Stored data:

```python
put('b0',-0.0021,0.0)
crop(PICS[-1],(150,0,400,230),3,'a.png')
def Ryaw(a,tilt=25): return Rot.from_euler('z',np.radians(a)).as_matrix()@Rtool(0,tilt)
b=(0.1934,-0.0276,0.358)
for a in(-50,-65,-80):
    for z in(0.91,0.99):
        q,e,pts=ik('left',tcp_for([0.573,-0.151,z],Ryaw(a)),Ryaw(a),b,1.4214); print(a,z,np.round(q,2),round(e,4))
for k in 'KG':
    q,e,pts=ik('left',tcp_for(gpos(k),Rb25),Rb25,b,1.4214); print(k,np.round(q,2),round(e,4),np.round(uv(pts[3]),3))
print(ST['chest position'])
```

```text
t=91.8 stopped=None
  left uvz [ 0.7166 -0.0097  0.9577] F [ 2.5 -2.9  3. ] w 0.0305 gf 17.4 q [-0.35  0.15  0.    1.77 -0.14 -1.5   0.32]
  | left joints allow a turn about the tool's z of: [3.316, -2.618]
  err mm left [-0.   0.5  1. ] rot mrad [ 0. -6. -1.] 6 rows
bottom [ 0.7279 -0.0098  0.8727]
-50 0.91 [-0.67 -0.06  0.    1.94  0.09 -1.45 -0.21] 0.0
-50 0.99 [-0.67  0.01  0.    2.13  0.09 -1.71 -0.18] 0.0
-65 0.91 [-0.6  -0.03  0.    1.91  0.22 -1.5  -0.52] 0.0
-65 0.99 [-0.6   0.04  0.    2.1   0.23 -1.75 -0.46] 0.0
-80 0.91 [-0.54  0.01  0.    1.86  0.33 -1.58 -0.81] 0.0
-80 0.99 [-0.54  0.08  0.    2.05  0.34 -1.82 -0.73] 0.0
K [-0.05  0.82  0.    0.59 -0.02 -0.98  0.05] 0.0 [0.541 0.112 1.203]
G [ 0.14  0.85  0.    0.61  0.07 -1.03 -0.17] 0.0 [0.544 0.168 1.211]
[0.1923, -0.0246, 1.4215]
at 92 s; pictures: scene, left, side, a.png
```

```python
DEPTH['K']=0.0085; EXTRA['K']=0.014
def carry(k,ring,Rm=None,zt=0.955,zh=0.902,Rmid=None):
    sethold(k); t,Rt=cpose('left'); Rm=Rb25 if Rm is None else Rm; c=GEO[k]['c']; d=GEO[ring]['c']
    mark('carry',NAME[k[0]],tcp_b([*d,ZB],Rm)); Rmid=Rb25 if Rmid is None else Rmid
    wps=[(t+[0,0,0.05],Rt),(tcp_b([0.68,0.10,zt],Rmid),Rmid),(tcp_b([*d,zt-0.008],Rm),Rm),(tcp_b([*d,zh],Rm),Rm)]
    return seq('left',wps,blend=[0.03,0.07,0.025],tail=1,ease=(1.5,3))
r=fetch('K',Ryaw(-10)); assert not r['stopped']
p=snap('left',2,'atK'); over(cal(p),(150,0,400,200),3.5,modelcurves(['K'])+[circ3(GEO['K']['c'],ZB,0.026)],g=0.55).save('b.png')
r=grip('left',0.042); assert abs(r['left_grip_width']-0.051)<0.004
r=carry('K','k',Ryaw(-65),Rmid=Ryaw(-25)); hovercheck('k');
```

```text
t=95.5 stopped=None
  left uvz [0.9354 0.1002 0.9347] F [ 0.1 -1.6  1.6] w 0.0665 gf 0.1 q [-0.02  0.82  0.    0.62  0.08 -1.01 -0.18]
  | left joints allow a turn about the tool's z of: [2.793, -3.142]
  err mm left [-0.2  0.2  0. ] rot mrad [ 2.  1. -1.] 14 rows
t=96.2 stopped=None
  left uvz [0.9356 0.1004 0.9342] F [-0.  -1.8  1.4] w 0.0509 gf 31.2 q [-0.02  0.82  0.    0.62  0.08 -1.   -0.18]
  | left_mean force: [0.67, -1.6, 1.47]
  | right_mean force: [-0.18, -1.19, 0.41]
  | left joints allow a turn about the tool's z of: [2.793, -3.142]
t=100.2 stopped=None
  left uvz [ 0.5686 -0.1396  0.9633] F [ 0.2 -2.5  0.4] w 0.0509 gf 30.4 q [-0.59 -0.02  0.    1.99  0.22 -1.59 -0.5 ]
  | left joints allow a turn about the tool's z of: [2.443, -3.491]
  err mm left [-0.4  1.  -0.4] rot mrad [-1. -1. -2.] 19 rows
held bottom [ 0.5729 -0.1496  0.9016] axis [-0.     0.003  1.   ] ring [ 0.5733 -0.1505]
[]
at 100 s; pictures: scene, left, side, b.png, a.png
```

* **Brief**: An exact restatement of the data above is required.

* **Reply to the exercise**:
```python
put('b0',-0.0021,0.0)
crop(PICS[-1],(150,0,400,230),3,'a.png')
def Ryaw(a,tilt=25): return Rot.from_euler('z',np.radians(a)).as_matrix()@Rtool(0,tilt)
b=(0.1934,-0.0276,0.358)
for a in(-50,-65,-80):
    for z in(0.91,0.99):
        q,e,pts=ik('left',tcp_for([0.573,-0.151,z],Ryaw(a)),Ryaw(a),b,1.4214); print(a,z,np.round(q,2),round(e,4))
for k in 'KG':
    q,e,pts=ik('left',tcp_for(gpos(k),Rb25),Rb25,b,1.4214); print(k,np.round(q,2),round(e,4),np.round(uv(pts[3]),3))
print(ST['chest position'])
```

```text
t=91.8 stopped=None
  left uvz [ 0.7166 -0.0097  0.9577] F [ 2.5 -2.9  3. ] w 0.0305 gf 17.4 q [-0.35  0.15  0.    1.77 -0.14 -1.5   0.32]
  | left joints allow a turn about the tool's z of: [3.316, -2.618]
  err mm left [-0.   0.5  1. ] rot mrad [ 0. -6. -1.] 6 rows
bottom [ 0.7279 -0.0098  0.8727]
-50 0.91 [-0.67 -0.06  0.    1.94  0.09 -1.45 -0.21] 0.0
-50 0.99 [-0.67  0.01  0.    2.13  0.09 -1.71 -0.18] 0.0
-65 0.91 [-0.6  -0.03  0.    1.91  0.22 -1.5  -0.52] 0.0
-65 0.99 [-0.6   0.04  0.    2.1   0.23 -1.75 -0.46] 0.0
-80 0.91 [-0.54  0.01  0.    1.86  0.33 -1.58 -0.81] 0.0
-80 0.99 [-0.54  0.08  0.    2.05  0.34 -1.82 -0.73] 0.0
K [-0.05  0.82  0.    0.59 -0.02 -0.98  0.05] 0.0 [0.541 0.112 1.203]
G [ 0.14  0.85  0.    0.61  0.07 -1.03 -0.17] 0.0 [0.544 0.168 1.211]
[0.1923, -0.0246, 1.4215]
at 92 s; pictures: scene, left, side, a.png
```

```python
DEPTH['K']=0.0085; EXTRA['K']=0.014
def carry(k,ring,Rm=None,zt=0.955,zh=0.902,Rmid=None):
    sethold(k); t,Rt=cpose('left'); Rm=Rb25 if Rm is None else Rm; c=GEO[k]['c']; d=GEO[ring]['c']
    mark('carry',NAME[k[0]],tcp_b([*d,ZB],Rm)); Rmid=Rb25 if Rmid is None else Rmid
    wps=[(t+[0,0,0.05],Rt),(tcp_b([0.68,0.10,zt],Rmid),Rmid),(tcp_b([*d,zt-0.008],Rm),Rm),(tcp_b([*d,zh],Rm),Rm)]
    return seq('left',wps,blend=[0.03,0.07,0.025],tail=1,ease=(1.5,3))
r=fetch('K',Ryaw(-10)); assert not r['stopped']
p=snap('left',2,'atK'); over(cal(p),(150,0,400,200),3.5,modelcurves(['K'])+[circ3(GEO['K']['c'],ZB,0.026)],g=0.55).save('b.png')
r=grip('left',0.042); assert abs(r['left_grip_width']-0.051)<0.004
r=carry('K','k',Ryaw(-65),Rmid=Ryaw(-25)); hovercheck('k');
```

```text
t=95.5 stopped=None
  left uvz [0.9354 0.1002 0.9347] F [ 0.1 -1.6  1.6] w 0.0665 gf 0.1 q [-0.02  0.82  0.    0.62  0.08 -1.01 -0.18]
  | left joints allow a turn about the tool's z of: [2.793, -3.142]
  err mm left [-0.2  0.2  0. ] rot mrad [ 2.  1. -1.] 14 rows
t=96.2 stopped=None
  left uvz [0.9356 0.1004 0.9342] F [-0.  -1.8  1.4] w 0.0509 gf 31.2 q [-0.02  0.82  0.    0.62  0.08 -1.   -0.18]
  | left_mean force: [0.67, -1.6, 1.47]
  | right_mean force: [-0.18, -1.19, 0.41]
  | left joints allow a turn about the tool's z of: [2.793, -3.142]
t=100.2 stopped=None
  left uvz [ 0.5686 -0.1396  0.9633] F [ 0.2 -2.5  0.4] w 0.0509 gf 30.4 q [-0.59 -0.02  0.    1.99  0.22 -1.59 -0.5 ]
  | left joints allow a turn about the tool's z of: [2.443, -3.491]
  err mm left [-0.4  1.  -0.4] rot mrad [-1. -1. -2.] 19 rows
held bottom [ 0.5729 -0.1496  0.9016] axis [-0.     0.003  1.   ] ring [ 0.5733 -0.1505]
[]
at 100 s; pictures: scene, left, side, b.png, a.png
```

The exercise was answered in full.